Hello,
When you make the frequency high enough, almost every structure will radiate (except when fully enclosed by a good conductor).
Metallic structures will radiate easier when their size is no longer small compared to the wavelength belonging to the frequency of the source.
In most cases you want to have a predefined radiation pattern, predefined input impedance, radiation efficiency and useful bandwidth. In such cases antenna design becomes important.
To learn how to use the simulator, it is best to start with some simple standard antenna designs (halve wave dipole, rectangular patch antenna, etc). Check whether your simulation results match published data.

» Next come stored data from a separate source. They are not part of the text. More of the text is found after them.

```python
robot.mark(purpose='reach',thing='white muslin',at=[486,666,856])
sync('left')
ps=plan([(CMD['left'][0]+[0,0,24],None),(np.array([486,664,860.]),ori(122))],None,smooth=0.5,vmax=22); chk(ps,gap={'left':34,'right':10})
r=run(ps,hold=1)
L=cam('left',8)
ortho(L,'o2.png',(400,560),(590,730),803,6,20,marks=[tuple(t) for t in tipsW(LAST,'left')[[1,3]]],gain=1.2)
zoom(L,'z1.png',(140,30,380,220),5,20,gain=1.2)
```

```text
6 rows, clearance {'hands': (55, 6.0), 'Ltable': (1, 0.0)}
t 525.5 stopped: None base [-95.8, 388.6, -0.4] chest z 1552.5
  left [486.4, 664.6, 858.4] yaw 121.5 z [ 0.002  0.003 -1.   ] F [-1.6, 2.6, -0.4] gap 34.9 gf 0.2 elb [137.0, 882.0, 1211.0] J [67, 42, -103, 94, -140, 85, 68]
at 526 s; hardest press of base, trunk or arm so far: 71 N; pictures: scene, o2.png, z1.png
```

To learn how to shape a metallic structure so that it behaves as requested, requires you to study antenna design. In many cases a standard design can be modified to fit your requirements, but you need to know some basics about relation between current in a structure and generated far field. Many antenna structures behave like transmission line sections, so you need to know transmission line theory also.
In narrow band antennas the current distribution is mostly dictated by standing wave behavior (half wave patch antennas, half or full wave dipoles, slot antennas, small loops, etc). In wide band antennas, traveling wave behavior is dominant (various horn antennas, spiral antennas, flared/curved transmission lines, etc).
The difficult to understand antennas are the ones where multiple resonating structures are used to get wide bandwidth.
When you need a more specific answer, you should provide the community some specific information about what you want (frequency, radiation pattern, production method of antenna, polarization, bandwidth, study or actual design, etc).